Nonetheless, another government source saw what happened as ‘bungling’.

“[With the eradication] they are fuelling mistrust, because these drug-trafficker types are going to resist them with all they have got. They need to be much more intelligent. They are making the bandits into defenders of the coca planters or, as happened at Tumaco, they are causing people to block the substitution program.”

‘Being intelligent’, the source explains, means replicating a model like the one applied in Argelia, Cauca, where the Colombian army is serving not to eradicate by force, but to set up a blockade to prevent raw materials from entering the crop zone and so to undermine the business from the inside.

In any case, the backdrop to all this discoordination is pressure on the government from the United States to speed up eradication.

That pressure originated from the White House with President Donald Trump’s threat to strip Colombia of its certification as a country that is meeting its anti-drug commitments, in which he was followed by the words of the [U.S.] ambassador to Colombia, Kevin Whitaker, in an interview for El Tiempo criticising the FARC’s role in the substitution program.

“In forced eradication, the security forces are going to achieve their goal and I think there is no doubt of that. As for the voluntary program, obviously there are very complicated things at play, because it is a question of talking directly to these people to explain to them what is involved: that they are going to be offered opportunities, that the government is going to help them financially with their upkeep while eradication is going on, but it is also a system that involves the FARC directly and there we have reservations”, said Whitaker. “Neither I nor this United State Embassy can get involved with the FARC, because they are an international terrorist organisation, and are called as such by my government”, he added.

Those words, as a government source told La Silla, “make it clear that it is up to us to find the money for the substitution program from national budgets.
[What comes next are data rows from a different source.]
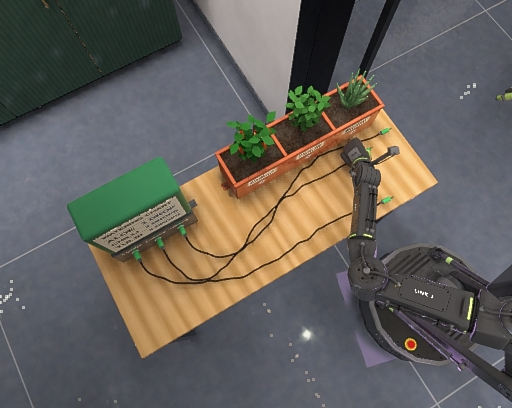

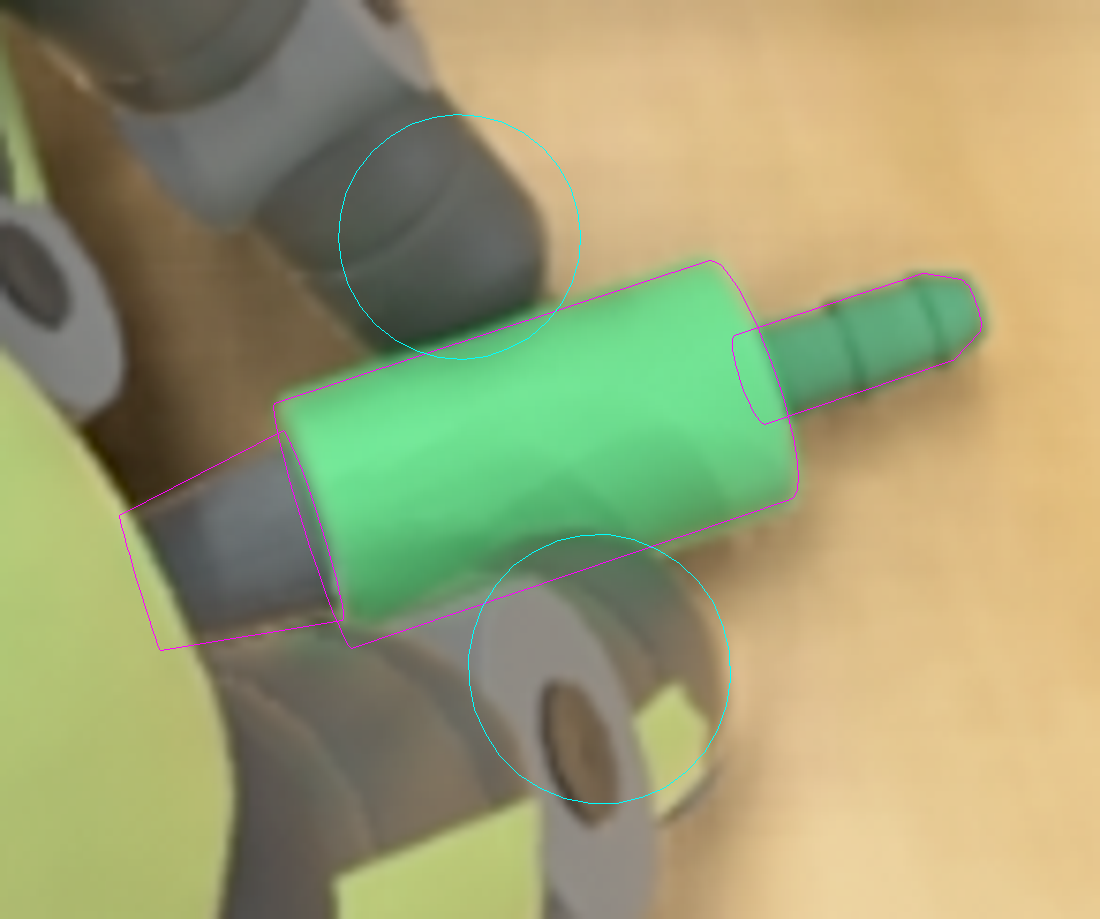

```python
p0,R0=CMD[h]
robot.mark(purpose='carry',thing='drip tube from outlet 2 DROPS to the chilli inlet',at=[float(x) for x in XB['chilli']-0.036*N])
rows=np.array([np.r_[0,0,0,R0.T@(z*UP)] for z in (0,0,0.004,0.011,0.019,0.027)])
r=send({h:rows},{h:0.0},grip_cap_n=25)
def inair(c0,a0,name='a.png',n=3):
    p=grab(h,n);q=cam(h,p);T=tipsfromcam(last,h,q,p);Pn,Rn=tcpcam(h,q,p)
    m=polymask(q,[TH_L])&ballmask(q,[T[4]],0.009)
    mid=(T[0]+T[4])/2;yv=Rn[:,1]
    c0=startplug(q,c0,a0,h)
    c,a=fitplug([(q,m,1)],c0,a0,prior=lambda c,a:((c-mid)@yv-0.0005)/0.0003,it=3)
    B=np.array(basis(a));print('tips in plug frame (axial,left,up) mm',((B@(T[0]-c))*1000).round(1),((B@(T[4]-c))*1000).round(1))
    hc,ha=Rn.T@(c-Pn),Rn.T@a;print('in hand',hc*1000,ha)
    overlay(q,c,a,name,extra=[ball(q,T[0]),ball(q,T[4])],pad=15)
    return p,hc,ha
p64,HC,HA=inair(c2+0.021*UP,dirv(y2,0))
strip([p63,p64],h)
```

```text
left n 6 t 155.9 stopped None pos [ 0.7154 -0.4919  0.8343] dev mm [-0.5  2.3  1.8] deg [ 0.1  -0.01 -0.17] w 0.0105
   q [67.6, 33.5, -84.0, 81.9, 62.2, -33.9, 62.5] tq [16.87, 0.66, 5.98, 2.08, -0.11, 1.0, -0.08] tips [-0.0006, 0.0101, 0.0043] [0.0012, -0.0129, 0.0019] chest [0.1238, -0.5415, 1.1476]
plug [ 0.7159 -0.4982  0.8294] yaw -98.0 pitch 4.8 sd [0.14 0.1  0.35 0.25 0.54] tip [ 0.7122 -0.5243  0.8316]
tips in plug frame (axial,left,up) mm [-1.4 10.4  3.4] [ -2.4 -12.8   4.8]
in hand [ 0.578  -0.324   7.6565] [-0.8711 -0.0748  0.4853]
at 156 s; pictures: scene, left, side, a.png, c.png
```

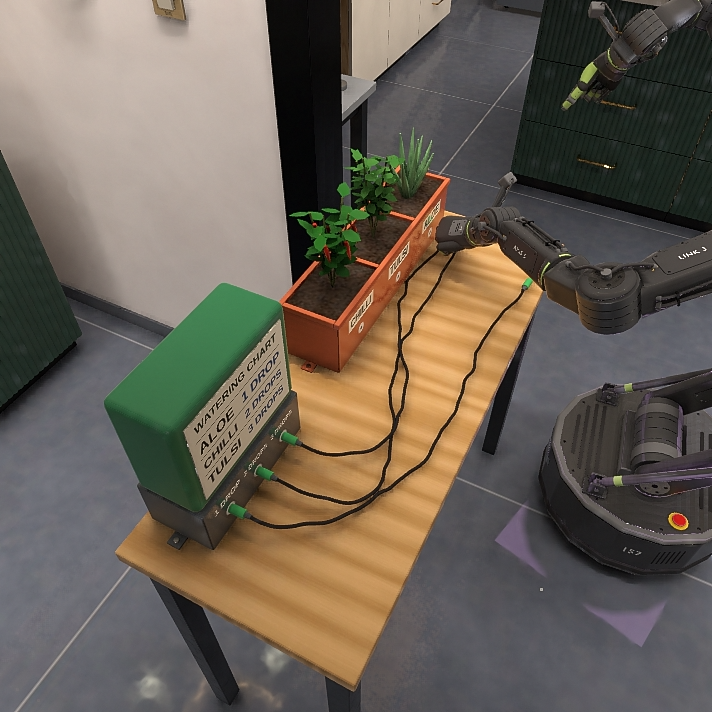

They have not put, nor are they going to put, one cent into that side of the program”.

The problem with this posture of the gringos is two-fold: on the one hand, because this year, at least, there is no money for all the families who have joined the program, because as the forced eradication arrives, more families join the substitution agreements so as not to be left with nothing.

On the other hand, because in the substitution strategy overall, the FARC leaders have played a key role in persuading coca planters to take the step. And now, if for example the Post-Conflict Minister, Rafael Pardo, accompanies them, they cannot use any contribution from the United States or Canada, because [the FARC] have not been taken off the list of terrorists nor will they be until they pay the Special Peace Jurisdiction penalties and reveal information on the [trafficking] routes, which is something the FARC have already said is not among the commitments they entered into.

EDITOR’S NOTE: This article offers a summary of what we know about recent confrontations around coca eradication, as of the initial date of publication. A concurrently translated article, “Bloodshed in Llorente, Tumaco: Massacre and Infamy”, provides the complementary perspective of writers purporting to speak for the campesinos on the ground.